Que es lo me temo que está pasando entre nosotros a marchas forzadas con la proliferación de la germanofobia donde Alemania aparece como la gran culpable de nuestros males y quiebras económicas. Como si del antiguo “Rusia es culpable” de Serrano Súñer, estuviéramos pasando, cada vez con menor sutileza, al “Ahora la culpable es Alemania”, que preconizan nuestros mass media alentados por nuestra élites político-financieras. De manera que tras la reciente crisis chipriota, ya no hay empacho –y sí muy mala fe- en equiparar a Alemania con un IV Reich de la que la señora Merkel sería su Reichsführerin y nosotros sus inocentes víctimas (con un agujero negro por cierto de más de 1 billón de euros entre deudas públicas, privadas y ocultas.).

 

Lo cual significa, por un lado, escamotear el verdadero significado de la naturaleza del régimen nazi de la “Gran Noche” de 1933, banalizándolo cruelmente , e ignorar de paso la fijación central de las élites políticas alemanas desde la posguerra que sella un pacto no escrito entre la CDU y la SPD: arrinconar la vieja política guillermina de “una Alemania sola” para que la Germania no fuera por tercera vez culpable de un traumático desgarramiento europeo. Sin lo que no se entiende, por cierto, el papel tan generoso y electoralmente tan difícil de explicar que ha venido jugando Alemania en la actual crisis europea, y cuyo agotamiento se manifiesta en la aparición de la AfD “ Alternative für Deutschland», (AfD) el primer partido contrario al euro y de carácter burgués no nacionalista que puede modificar seriamente el mapa político de Berlín en septiembre.

 

Pero me temo que la voluntad de comprender ya no se estila entre nosotros y sí, en cambio, el dejarnos llevar por la “lógica del resentimiento” que el propio Shakespeare conocía tan bien como sus consecuencias dramáticas.
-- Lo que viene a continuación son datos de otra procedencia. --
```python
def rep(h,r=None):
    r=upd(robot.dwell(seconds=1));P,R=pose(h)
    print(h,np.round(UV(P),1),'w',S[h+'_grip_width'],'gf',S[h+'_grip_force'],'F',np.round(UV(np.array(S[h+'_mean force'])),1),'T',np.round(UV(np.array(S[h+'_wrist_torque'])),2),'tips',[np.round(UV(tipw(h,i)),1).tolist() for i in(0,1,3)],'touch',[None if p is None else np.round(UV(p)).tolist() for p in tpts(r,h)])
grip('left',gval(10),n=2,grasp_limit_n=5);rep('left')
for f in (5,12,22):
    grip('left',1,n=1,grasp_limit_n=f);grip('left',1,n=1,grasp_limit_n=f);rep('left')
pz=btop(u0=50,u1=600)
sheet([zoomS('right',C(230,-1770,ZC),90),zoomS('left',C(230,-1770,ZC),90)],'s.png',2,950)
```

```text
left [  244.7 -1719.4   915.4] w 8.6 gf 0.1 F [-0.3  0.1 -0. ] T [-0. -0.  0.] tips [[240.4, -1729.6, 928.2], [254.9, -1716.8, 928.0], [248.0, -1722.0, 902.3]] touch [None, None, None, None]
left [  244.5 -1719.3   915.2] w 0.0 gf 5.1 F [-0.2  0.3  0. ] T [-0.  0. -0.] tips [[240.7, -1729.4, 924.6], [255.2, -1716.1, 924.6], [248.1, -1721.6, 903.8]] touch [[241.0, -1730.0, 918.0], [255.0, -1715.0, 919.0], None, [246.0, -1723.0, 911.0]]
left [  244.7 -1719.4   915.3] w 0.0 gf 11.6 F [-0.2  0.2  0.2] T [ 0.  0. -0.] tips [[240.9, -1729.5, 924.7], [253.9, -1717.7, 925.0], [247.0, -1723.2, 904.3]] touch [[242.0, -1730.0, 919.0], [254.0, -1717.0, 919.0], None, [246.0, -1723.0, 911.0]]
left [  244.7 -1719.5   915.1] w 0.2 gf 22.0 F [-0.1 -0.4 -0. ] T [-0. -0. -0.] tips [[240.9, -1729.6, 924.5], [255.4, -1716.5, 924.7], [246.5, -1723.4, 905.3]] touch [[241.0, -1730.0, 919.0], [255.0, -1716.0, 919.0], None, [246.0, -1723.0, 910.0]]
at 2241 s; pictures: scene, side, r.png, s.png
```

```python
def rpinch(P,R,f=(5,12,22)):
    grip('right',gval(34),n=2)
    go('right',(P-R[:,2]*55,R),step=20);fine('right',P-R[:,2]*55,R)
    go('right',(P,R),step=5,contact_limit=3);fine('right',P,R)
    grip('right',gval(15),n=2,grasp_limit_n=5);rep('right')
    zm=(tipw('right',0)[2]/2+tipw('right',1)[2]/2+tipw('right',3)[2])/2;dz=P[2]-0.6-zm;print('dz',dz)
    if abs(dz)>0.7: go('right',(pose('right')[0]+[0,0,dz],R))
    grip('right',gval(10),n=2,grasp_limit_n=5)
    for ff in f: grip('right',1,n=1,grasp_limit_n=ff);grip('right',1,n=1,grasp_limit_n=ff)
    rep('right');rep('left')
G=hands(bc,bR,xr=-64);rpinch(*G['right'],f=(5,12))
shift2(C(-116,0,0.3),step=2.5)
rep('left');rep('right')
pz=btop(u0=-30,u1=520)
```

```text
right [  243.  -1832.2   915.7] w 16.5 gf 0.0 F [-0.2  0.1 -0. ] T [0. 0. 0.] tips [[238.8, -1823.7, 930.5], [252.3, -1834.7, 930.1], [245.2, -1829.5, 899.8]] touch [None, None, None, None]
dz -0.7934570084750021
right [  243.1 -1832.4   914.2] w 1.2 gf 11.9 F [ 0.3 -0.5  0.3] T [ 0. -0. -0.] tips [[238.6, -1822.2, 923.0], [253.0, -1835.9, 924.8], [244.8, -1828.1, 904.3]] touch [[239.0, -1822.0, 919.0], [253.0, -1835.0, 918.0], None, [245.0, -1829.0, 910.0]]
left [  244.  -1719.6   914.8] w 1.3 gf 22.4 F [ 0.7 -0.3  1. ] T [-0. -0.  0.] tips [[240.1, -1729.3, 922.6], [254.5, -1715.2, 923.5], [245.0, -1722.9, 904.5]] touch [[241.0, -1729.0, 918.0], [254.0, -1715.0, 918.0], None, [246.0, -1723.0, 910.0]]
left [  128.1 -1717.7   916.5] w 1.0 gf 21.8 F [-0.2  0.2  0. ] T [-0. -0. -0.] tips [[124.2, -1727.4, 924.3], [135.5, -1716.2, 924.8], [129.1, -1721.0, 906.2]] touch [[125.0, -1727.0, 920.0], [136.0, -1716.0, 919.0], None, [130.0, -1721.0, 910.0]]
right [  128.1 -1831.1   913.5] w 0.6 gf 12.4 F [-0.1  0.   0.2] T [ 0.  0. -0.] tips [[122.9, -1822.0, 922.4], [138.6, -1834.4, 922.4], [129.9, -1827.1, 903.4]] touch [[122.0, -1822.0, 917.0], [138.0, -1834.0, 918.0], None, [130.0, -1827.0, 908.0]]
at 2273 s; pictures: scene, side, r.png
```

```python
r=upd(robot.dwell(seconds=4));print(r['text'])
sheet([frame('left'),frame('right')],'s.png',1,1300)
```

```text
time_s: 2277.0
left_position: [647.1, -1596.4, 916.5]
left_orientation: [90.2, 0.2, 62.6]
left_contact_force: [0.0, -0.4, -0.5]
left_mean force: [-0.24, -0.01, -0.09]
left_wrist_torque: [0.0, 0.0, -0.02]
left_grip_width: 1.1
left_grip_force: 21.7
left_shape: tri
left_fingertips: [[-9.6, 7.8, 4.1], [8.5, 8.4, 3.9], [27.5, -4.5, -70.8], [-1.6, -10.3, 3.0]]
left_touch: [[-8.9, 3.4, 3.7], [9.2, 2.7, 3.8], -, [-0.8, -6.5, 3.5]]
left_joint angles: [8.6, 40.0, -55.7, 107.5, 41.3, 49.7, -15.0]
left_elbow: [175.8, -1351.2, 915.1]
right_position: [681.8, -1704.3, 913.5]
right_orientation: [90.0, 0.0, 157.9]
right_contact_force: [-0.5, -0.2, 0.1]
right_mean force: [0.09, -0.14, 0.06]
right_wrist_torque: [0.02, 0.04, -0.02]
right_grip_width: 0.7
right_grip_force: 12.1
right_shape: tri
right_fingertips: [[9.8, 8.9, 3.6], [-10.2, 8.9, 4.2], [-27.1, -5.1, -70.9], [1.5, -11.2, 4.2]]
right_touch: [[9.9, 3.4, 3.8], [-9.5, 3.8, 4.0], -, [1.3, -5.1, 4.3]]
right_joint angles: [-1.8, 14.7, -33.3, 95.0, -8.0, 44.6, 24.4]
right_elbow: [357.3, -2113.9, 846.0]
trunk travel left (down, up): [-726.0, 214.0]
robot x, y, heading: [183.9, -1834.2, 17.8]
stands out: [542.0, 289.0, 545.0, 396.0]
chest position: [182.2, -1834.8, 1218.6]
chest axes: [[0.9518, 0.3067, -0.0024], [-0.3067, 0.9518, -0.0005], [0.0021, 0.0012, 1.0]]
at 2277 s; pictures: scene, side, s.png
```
Así mientras que Alemania no es, por más que queramos, el Shylock de El mercader de Venecia nosotros sus acreedores sí que reaccionamos como Antonio y los cristianos viejos de la República Serenísima, haciendo escarnio y befa de realidades muy serías para el anciano prestamista. Lo que explica en gran medida el inicio y desarrollo del drama veneciano junto con un hecho que se suele soslayar: la frivolidad de Antonio en su endeudamiento. Y es que muy bien sabía Shakespeare, como Scheler, las destrucciones éticas, políticas y sociales de las que era capaz el resentimiento dejado a sus propias leyes.

 

Pero este gran fraude histórico de hacer de Alemania el “chivo emisario” de nuestros males, desafueros y desgobernanzas, casa muy mal con la realidad estratégica que para nosotros supone aquella nación: segundo país en número de turistas, segundo país de destino de nuestras exportaciones y suponiendo la facturación de las cien empresas alemanas más grandes presentes en España de 30.000 mil millones de euros. Lo que equivale en su facturación agregada un 7% de nuestro PIB y alrededor de 300.000 puestos de trabajo directos en nuestro país. Además de ser ya el primer país receptor de la incipiente e inexorable emigración de trabajo cualificado español.

 

Bien al contrario: para quien conozca la frágil historia de Europa, sabe lo importante que es tender puentes de comprensión mutua y más en momentos tan críticos como la encrucijada actual. Aunque mucho me temo que sigamos buscando falsos culpables, desoyendo la sabía admonición cervantina: “Tú mismo te has forjado tu ventura.” O desventura, en este caso más bien. Pero de eso precisamente se trata en estas horas tan graves: de encararnos con nuestra realidad nacional, hacernos cargo de ella y ver de modificarla. Frente a ese movimiento exterior de desplazamiento de la culpa a un chivo expiatorio como Merkel no hay otra alternativa para salir del gran naufragio que promover precisamente otro bien distinto al del resentimiento citado: un movimiento de introspección y examen interior para comprender deportivamente cómo hemos llegado hasta aquí, qué creencias ilusorias e ideas erróneas nos han conducido a nuestro fracaso, así como las acciones -y también las omisiones- que lo han hecho posible, y qué está sucediendo de verdad en el nuevo mundo que ya ha llegado. Y ante ello, dónde están nuestras posibilidades, amenazas y oportunidades reales.

 

Justo, precisamente, de lo que no se habla. Veríamos entonces como el problema no es la canciller Merkel. Y de paso qué gran verdad encierra para nosotros aquella sentencia que Goethe escribió muy cerca del denostado Berlín: “Lo que habéis heredado de vuestros padres, volvedlo a ganar a pulso o no será vuestro” que enlaza, con aquella otra cervantina tan perentoria: “Cada uno es artífice de su ventura.” Solo así romperemos la estéril morbosidad resentida y veremos de trabajar con Alemania y no contra ella. Por nuestro bien y el de Europa, cuidado, pues con la germanofobia.

 

18 comentarios
  1. Javier García de Tiedra González
    Javier García de Tiedra González Dice:

    En mí opinión, se equivoque o no la canciller Alemana para con sus políticas en España, la principal “culpa” de la situación en la que vivimos la tenemos el pueblo español y nadie más.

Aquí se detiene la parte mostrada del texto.